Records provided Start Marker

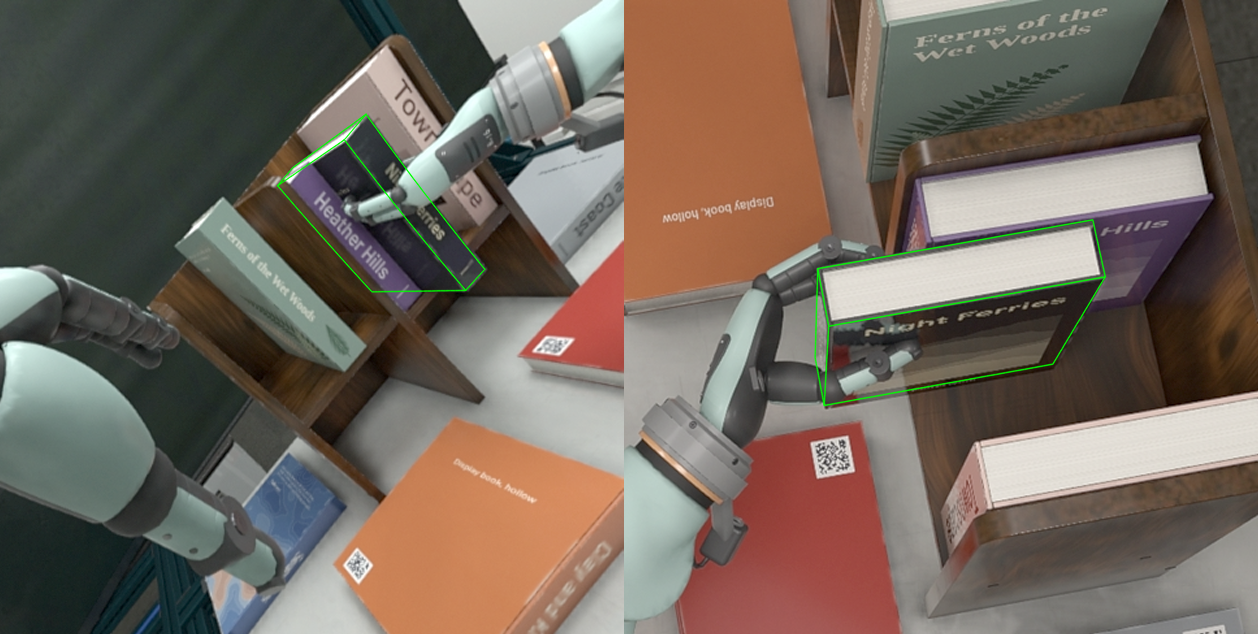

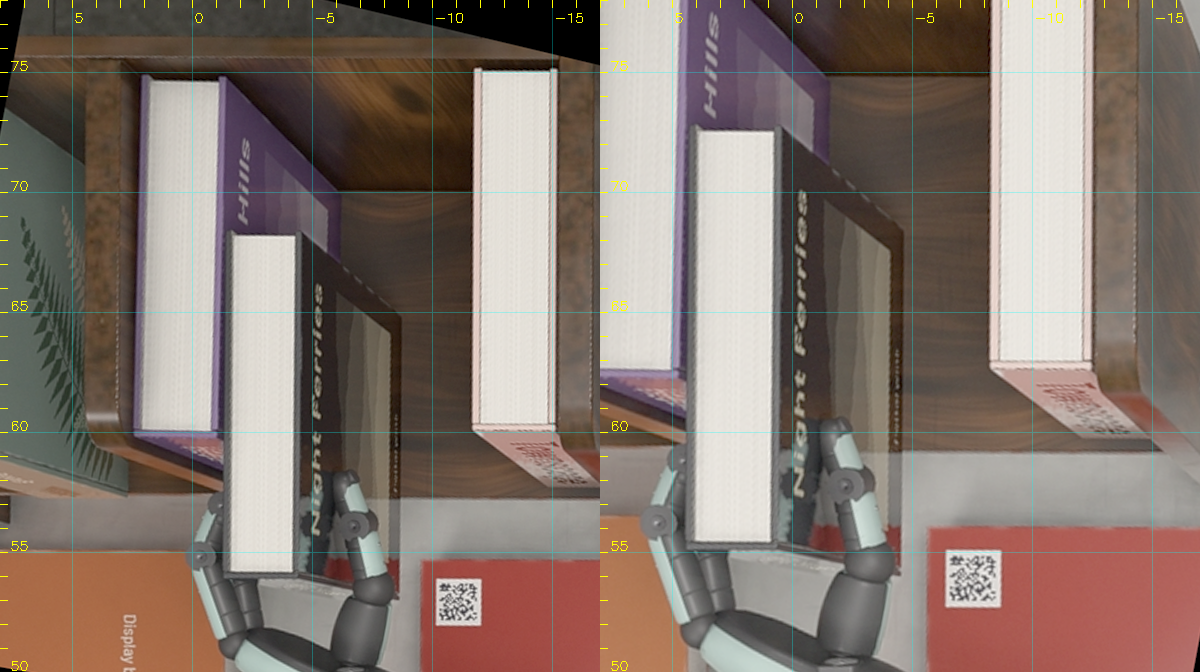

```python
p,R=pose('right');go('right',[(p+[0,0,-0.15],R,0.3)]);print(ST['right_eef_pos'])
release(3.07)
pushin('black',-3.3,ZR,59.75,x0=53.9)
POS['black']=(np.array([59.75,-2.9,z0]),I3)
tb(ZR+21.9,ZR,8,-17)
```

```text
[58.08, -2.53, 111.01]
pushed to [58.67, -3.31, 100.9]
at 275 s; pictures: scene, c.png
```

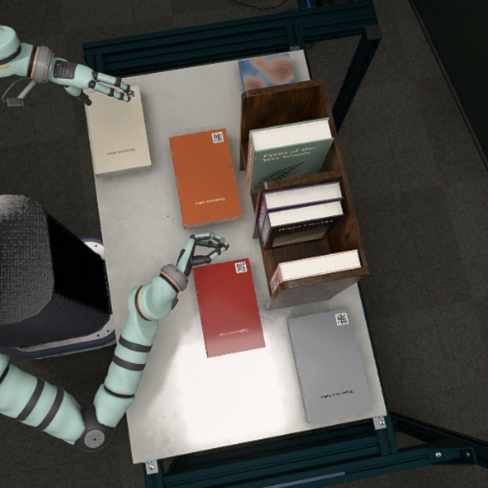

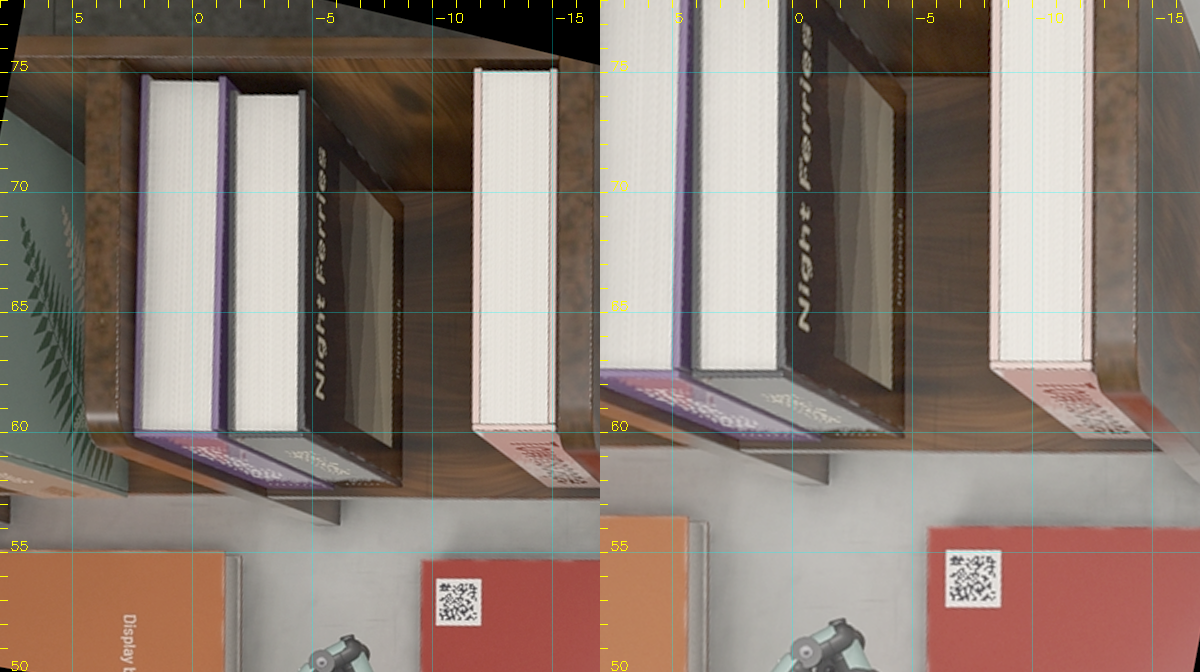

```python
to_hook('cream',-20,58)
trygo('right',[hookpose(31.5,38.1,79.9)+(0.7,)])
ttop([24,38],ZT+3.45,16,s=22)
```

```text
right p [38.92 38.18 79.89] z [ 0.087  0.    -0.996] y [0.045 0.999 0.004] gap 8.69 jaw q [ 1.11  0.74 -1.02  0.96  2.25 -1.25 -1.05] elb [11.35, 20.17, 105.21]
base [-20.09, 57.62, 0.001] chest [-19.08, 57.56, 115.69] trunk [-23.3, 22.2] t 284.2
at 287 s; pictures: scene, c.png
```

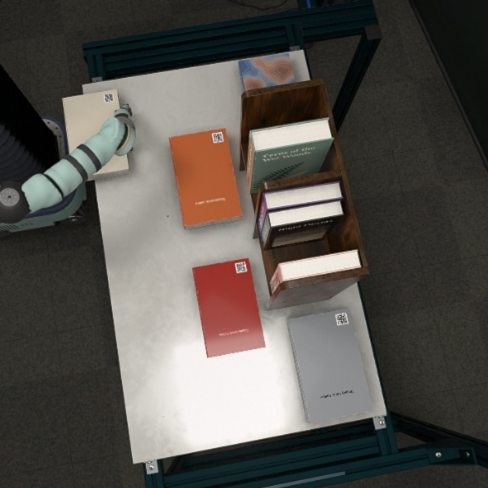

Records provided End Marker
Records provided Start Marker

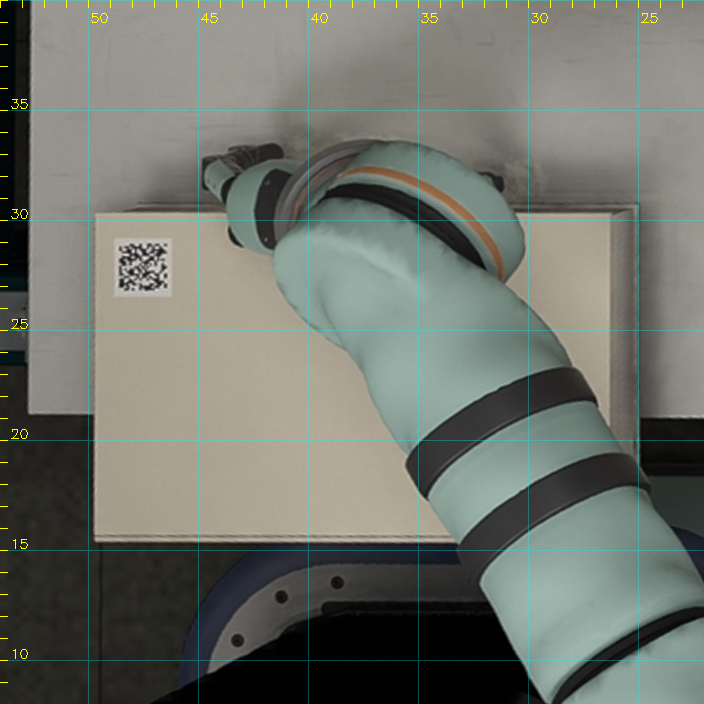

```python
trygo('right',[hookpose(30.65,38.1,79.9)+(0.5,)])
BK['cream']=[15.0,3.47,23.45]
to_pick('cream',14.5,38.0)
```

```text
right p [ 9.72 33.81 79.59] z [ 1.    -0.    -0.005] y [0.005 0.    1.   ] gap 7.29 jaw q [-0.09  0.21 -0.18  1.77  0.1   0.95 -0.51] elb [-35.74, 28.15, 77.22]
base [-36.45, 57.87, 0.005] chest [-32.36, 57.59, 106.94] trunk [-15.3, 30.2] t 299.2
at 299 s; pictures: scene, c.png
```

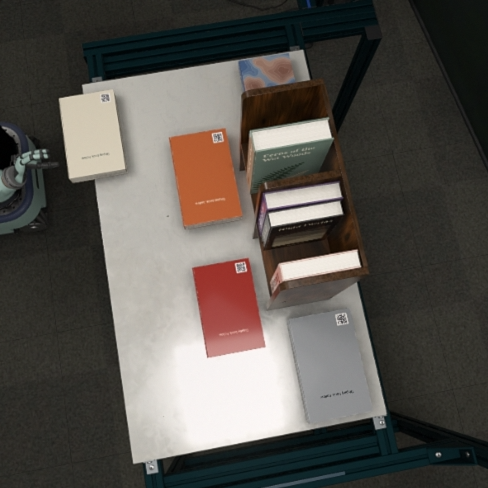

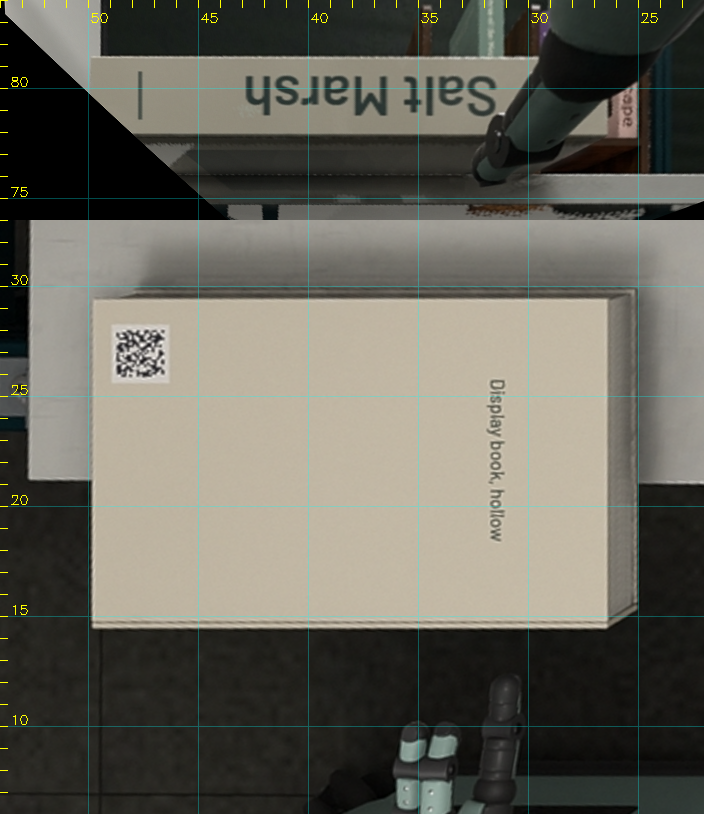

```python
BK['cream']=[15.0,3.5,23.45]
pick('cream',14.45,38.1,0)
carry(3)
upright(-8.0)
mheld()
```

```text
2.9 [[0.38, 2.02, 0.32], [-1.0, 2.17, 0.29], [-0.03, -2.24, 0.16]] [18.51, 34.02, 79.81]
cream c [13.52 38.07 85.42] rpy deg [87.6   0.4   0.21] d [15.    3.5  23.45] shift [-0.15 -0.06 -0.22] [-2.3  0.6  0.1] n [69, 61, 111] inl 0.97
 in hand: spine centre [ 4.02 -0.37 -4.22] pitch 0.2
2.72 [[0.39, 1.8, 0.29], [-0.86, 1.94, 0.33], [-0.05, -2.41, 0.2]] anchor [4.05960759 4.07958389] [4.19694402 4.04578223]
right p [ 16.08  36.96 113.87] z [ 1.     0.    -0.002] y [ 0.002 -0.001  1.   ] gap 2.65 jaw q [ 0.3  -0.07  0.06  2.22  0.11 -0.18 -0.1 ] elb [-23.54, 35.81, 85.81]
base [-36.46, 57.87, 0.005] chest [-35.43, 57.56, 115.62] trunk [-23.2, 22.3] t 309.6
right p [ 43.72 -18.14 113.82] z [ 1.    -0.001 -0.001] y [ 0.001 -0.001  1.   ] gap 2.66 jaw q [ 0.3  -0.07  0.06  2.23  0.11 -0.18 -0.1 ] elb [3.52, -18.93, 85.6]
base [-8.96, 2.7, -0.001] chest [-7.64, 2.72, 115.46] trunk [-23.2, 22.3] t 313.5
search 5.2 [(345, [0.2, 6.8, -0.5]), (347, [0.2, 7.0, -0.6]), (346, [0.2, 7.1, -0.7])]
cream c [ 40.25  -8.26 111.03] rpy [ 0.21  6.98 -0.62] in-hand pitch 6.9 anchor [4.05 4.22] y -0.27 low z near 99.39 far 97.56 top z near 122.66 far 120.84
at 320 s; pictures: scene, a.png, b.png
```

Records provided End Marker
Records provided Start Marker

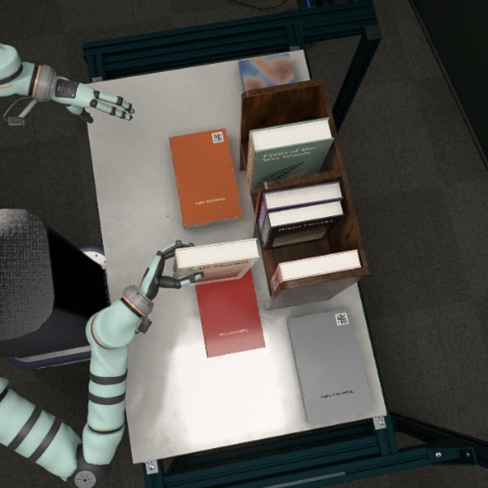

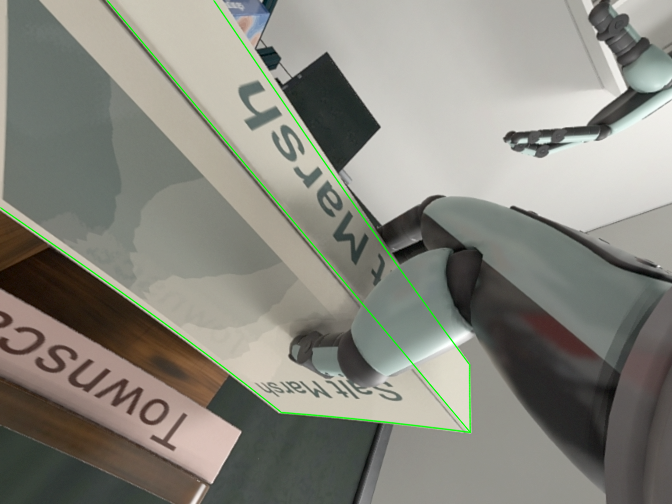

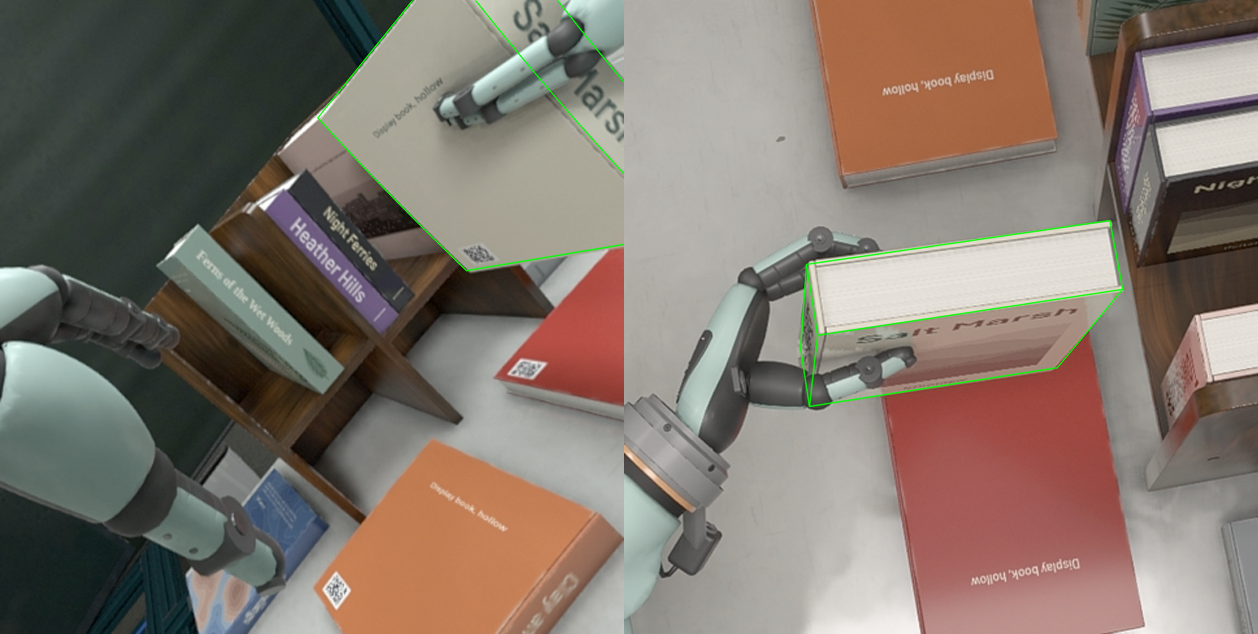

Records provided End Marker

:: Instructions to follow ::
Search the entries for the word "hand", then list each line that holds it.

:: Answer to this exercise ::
 in hand: spine centre [ 4.02 -0.37 -4.22] pitch 0.2
cream c [ 40.25  -8.26 111.03] rpy [ 0.21  6.98 -0.62] in-hand pitch 6.9 anchor [4.05 4.22] y -0.27 low z near 99.39 far 97.56 top z near 122.66 far 120.84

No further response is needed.